I’ve still got the radio issues raised by Doc Searls on the brain and have been thinking about how simple it would be for Air America to really do something special with their internet infrastructure. They don’t have a tremendous number of stations, so they could really help themselves out by adding the ability for people to easily hear their programming on the internet. I qualify it because you can do it now but it isn’t easy. Here’s some suggestions to what I think they should do:

  • Add RSS! As Doc points out, they could help them out by publishing their show notes via RSS. It really wouldn’t take much – just have a notification item for each individual show in the programming, with notes to topics and guests.
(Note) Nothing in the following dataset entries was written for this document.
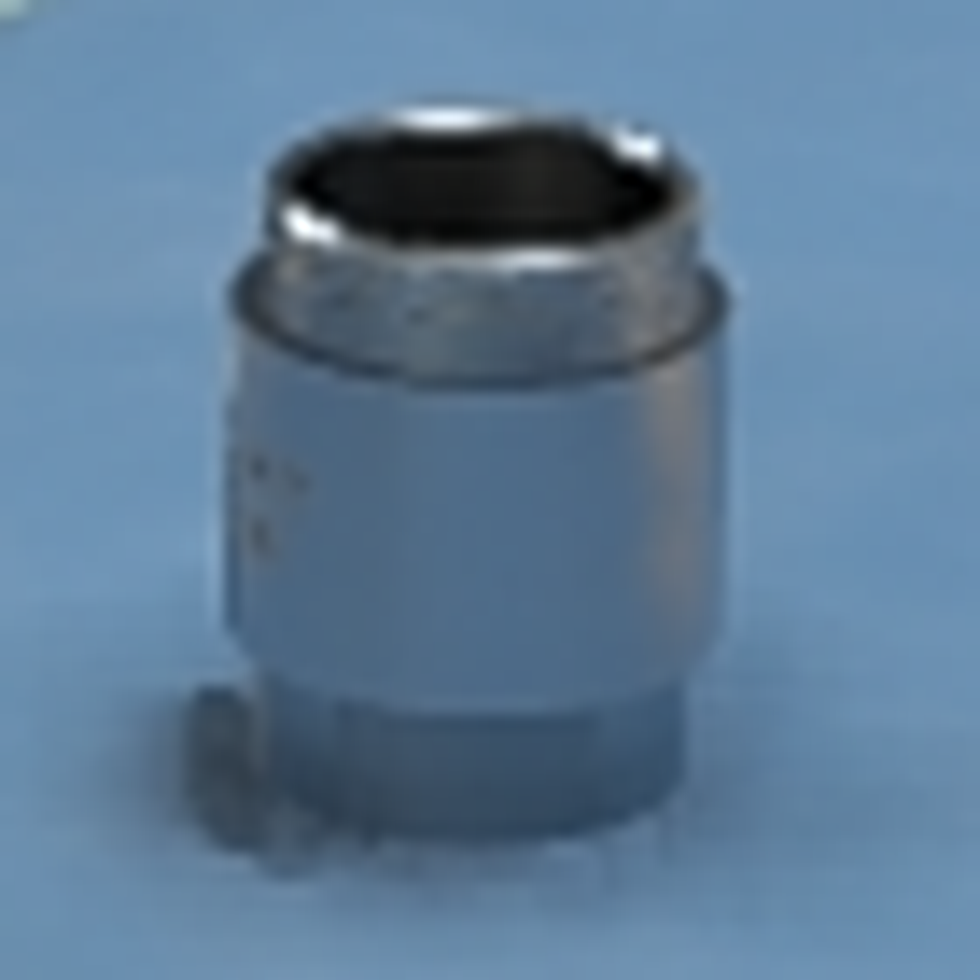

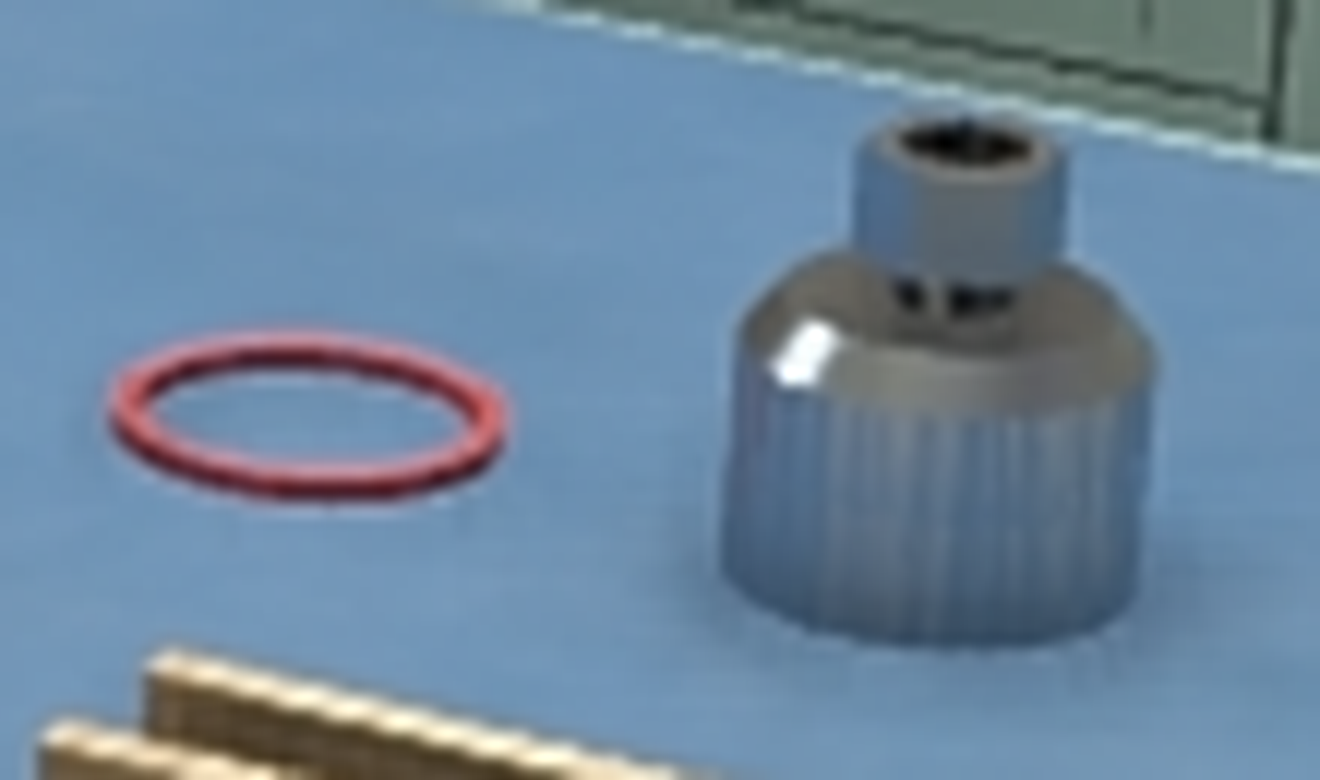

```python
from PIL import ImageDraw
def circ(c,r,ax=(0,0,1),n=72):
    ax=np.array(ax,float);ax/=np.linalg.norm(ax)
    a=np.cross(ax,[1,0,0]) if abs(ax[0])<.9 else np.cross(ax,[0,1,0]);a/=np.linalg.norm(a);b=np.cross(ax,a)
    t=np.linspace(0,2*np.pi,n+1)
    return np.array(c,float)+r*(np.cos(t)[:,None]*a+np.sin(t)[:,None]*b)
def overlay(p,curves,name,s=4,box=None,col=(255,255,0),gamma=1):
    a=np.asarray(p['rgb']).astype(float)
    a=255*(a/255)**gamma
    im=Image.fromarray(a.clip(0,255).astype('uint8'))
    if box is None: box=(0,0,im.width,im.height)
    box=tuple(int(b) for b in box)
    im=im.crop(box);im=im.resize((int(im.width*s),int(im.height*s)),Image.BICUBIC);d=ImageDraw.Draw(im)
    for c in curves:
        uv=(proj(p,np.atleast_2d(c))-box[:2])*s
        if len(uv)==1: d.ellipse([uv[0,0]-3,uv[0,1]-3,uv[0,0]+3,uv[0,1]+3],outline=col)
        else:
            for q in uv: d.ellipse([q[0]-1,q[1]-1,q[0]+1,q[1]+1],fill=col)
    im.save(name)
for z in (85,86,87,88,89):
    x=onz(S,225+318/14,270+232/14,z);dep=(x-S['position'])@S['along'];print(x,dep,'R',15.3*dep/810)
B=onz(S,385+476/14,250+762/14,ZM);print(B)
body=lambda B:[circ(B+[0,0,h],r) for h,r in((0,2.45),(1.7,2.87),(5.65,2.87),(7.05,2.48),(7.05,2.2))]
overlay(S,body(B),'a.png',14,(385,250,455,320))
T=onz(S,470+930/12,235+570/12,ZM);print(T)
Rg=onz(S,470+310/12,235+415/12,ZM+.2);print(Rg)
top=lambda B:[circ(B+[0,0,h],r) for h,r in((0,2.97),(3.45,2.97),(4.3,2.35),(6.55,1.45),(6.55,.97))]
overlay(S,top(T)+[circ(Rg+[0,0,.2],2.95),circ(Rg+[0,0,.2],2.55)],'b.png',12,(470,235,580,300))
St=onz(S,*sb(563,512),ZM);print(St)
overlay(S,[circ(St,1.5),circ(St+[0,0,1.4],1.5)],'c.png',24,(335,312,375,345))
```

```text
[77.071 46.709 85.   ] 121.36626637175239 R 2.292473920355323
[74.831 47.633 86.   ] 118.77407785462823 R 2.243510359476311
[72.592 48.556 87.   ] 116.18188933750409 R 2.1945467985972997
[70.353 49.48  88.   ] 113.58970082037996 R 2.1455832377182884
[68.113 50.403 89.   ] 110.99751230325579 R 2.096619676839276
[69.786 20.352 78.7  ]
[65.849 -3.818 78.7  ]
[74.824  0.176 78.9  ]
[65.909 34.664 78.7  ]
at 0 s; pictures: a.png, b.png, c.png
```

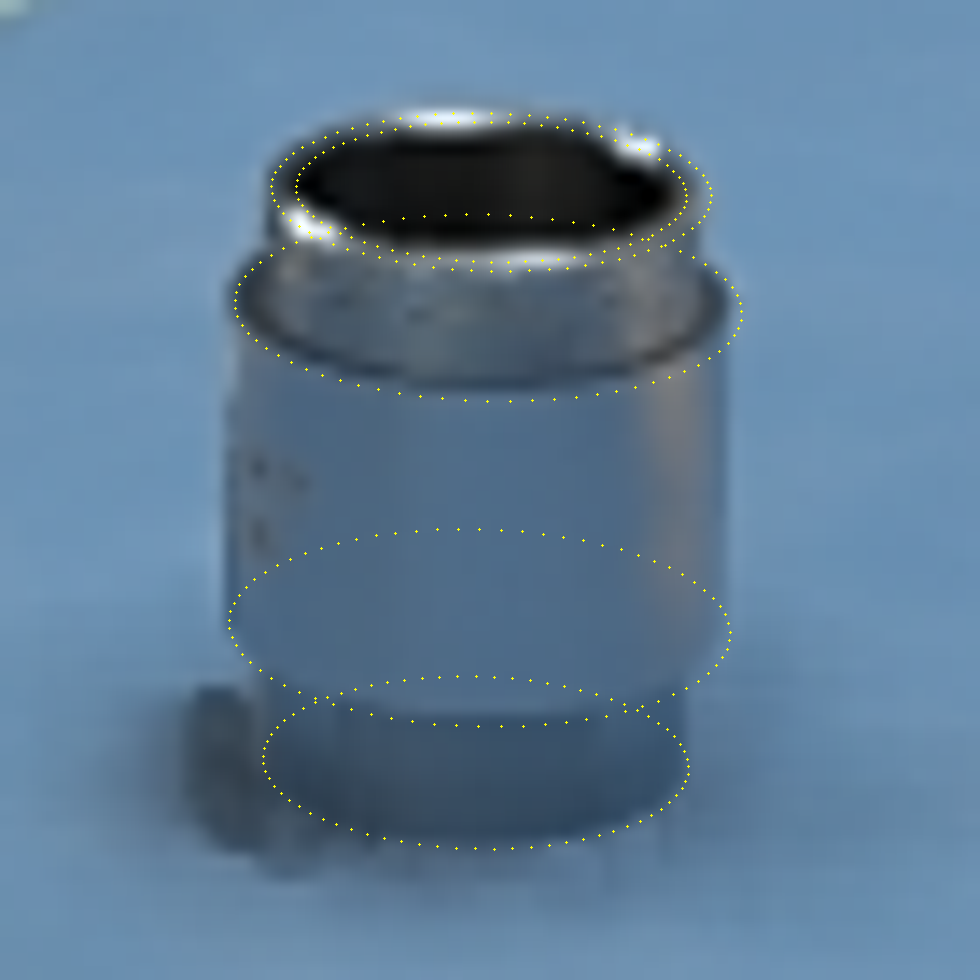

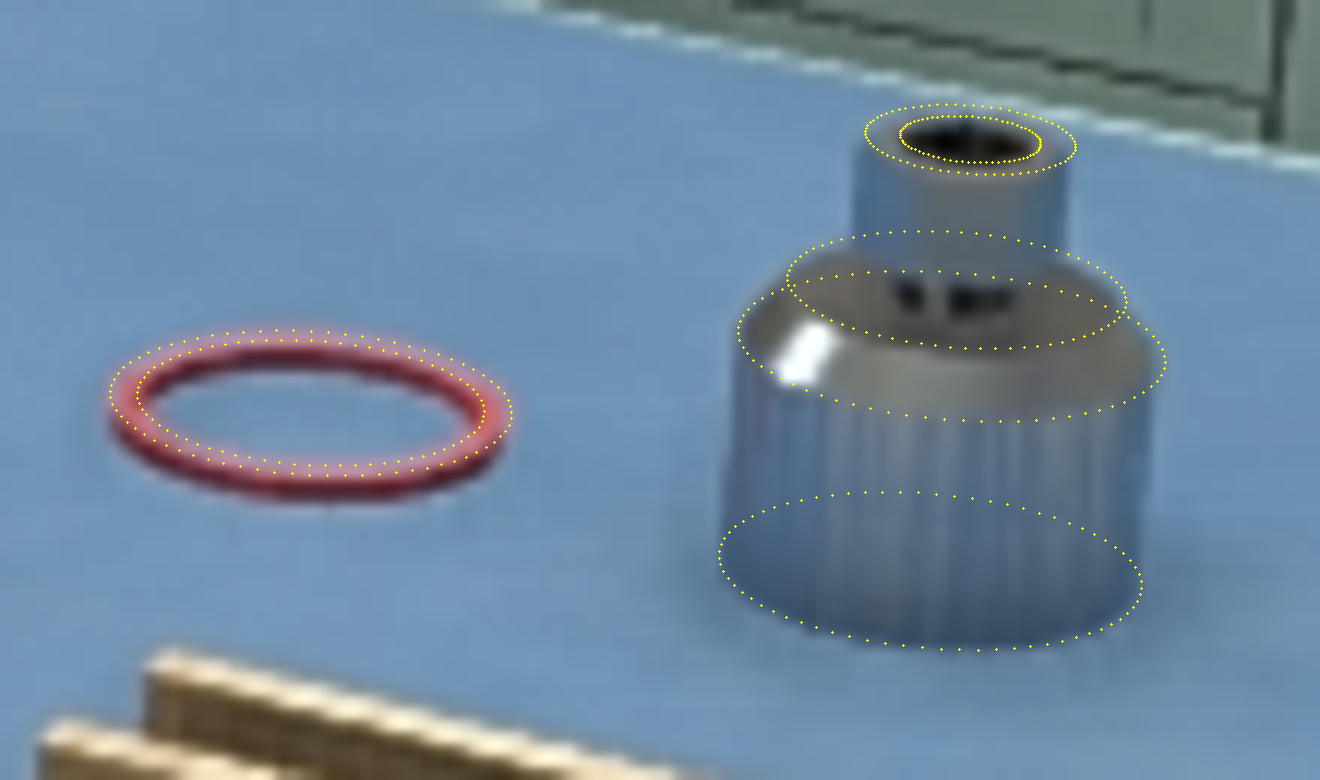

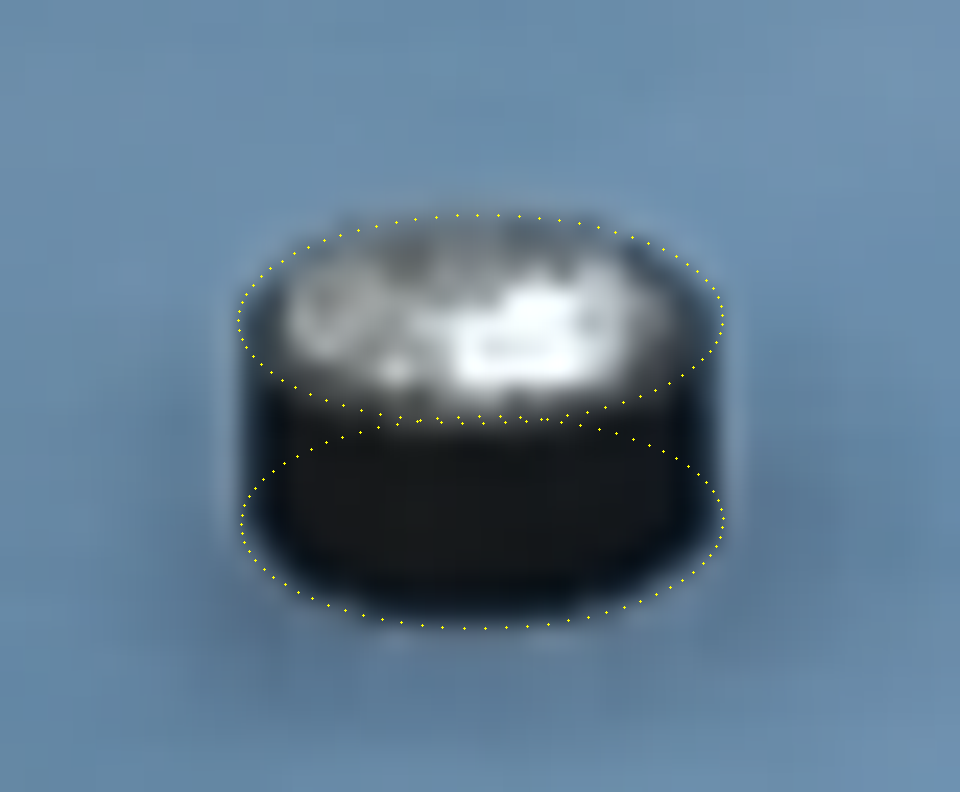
Listeners could subscribe to the feeds and get up-to-the-minute notifications of what is going to be on the air and when.
  • Get the audio archives up, like Right Freaking Now! It isn’t rocket surgery and they should have had this from the outset. WREK keeps an entire week of programming in their MP3 archives in two different bandwidth. NPR has RealAudio archives of everything they do. It wouldn’t take a lot to keep this 50 hours of programming a week in an archive. They seem to be RealAudio centric (Rob Glaser of RealNetworks is a financial supporter of the network) which I think is a mistake. It would be much better if they had MP3s available. Why? Think “iPod Generation.” They should desire to have their shows on the iPods of every young hipster walking the streets of our cities. In addition to the other RSS feed, they should have an RSS feed with enclosures for their archives, so that you could subscribe and automatically have their shows synced into your iTunes and iPod. When you leave the house in the morning, Air America is already on it.
  • Recruit the people from Air America Place fan site, and have them do some of this stuff for you. Pay them a nominal amount and have them keep doing what they are doing but with an official stamp. AAP does have MP3 archives, although I believe they strip the commercials out. I’d actually prefer to have the commercials left in, in which case I can see no reason why anyone would object to what they are doing. They are just distributing AA programming when AA doesn’t have to pay for the bandwidth. They’ve already got a better internet community with the forums and archives than the official AA site does, so just make them part of the team and roll them in.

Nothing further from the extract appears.